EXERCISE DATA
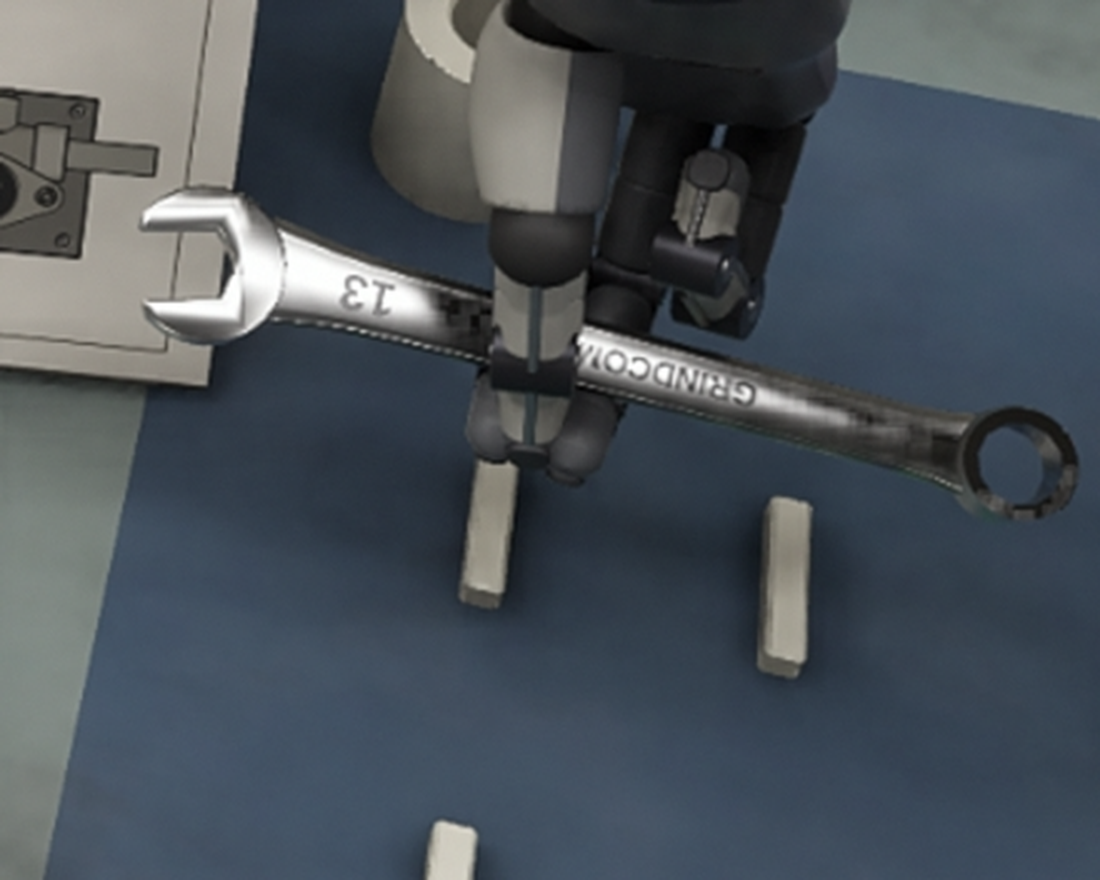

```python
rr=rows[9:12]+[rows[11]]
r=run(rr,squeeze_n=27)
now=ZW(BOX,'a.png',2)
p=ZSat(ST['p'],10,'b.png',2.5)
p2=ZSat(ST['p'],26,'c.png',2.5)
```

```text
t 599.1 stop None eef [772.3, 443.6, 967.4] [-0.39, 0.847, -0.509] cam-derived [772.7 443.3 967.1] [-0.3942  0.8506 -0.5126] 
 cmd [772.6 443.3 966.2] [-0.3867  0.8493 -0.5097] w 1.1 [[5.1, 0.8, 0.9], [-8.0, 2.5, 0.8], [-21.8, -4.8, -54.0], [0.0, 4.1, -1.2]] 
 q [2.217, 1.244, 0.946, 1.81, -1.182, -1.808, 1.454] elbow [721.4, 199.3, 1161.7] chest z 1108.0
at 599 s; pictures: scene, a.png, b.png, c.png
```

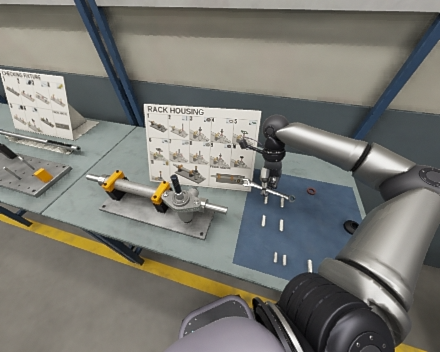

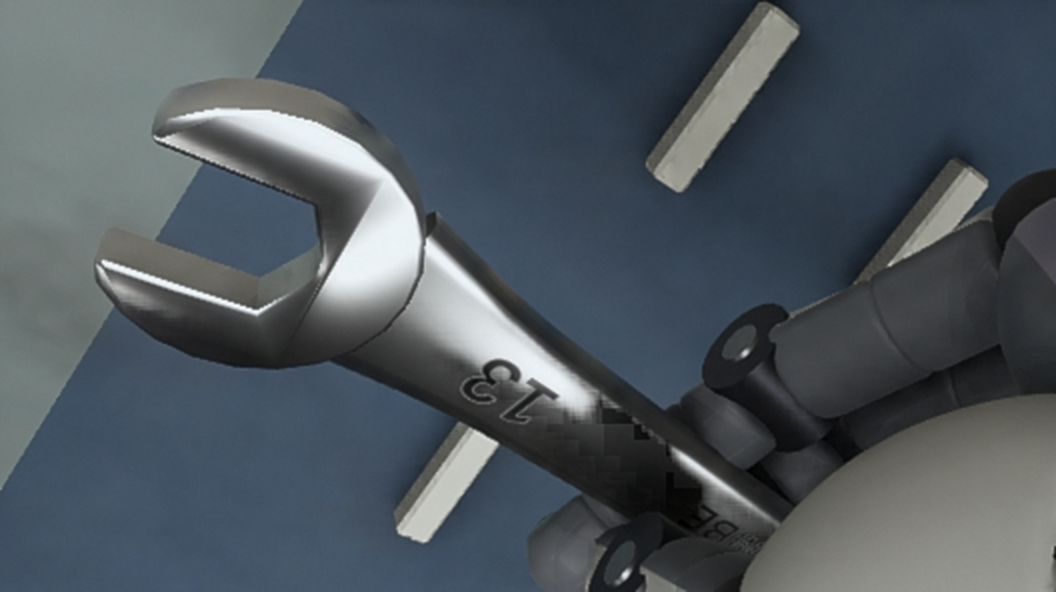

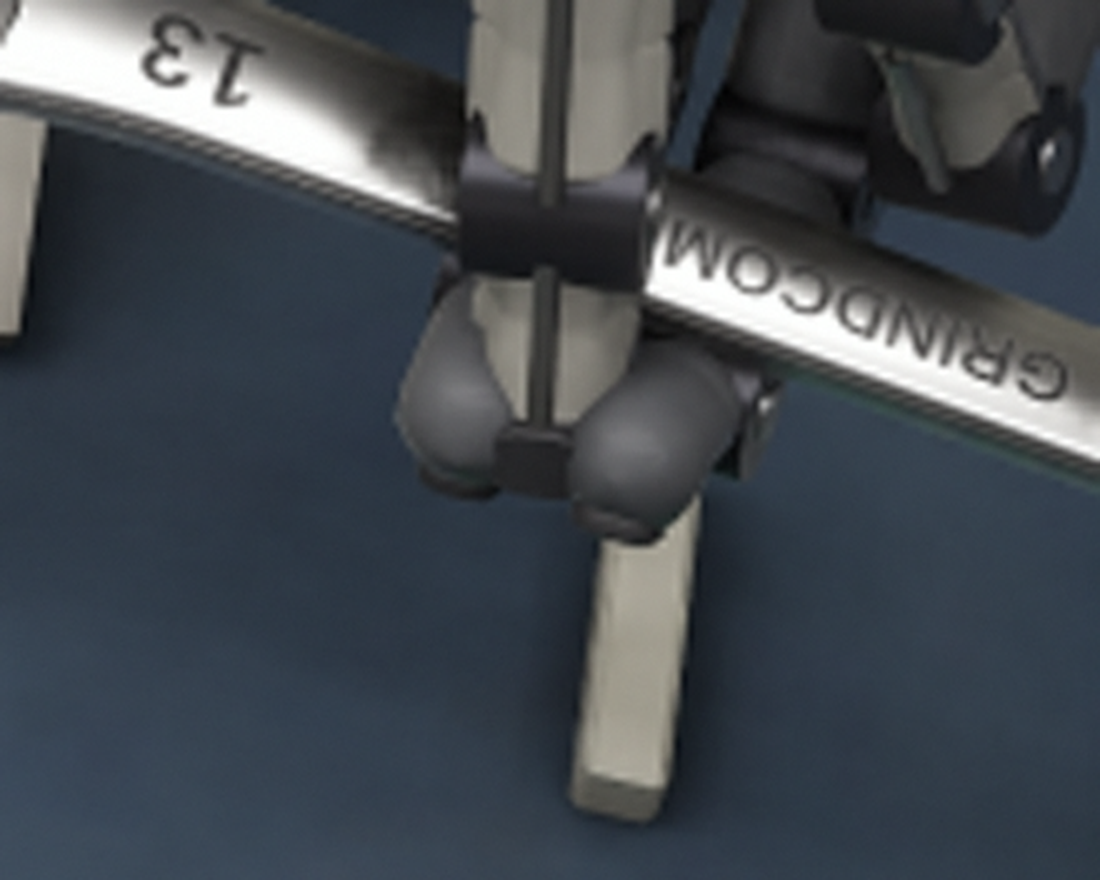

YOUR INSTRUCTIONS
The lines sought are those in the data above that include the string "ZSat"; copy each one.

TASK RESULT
p=ZSat(ST['p'],10,'b.png',2.5)
p2=ZSat(ST['p'],26,'c.png',2.5)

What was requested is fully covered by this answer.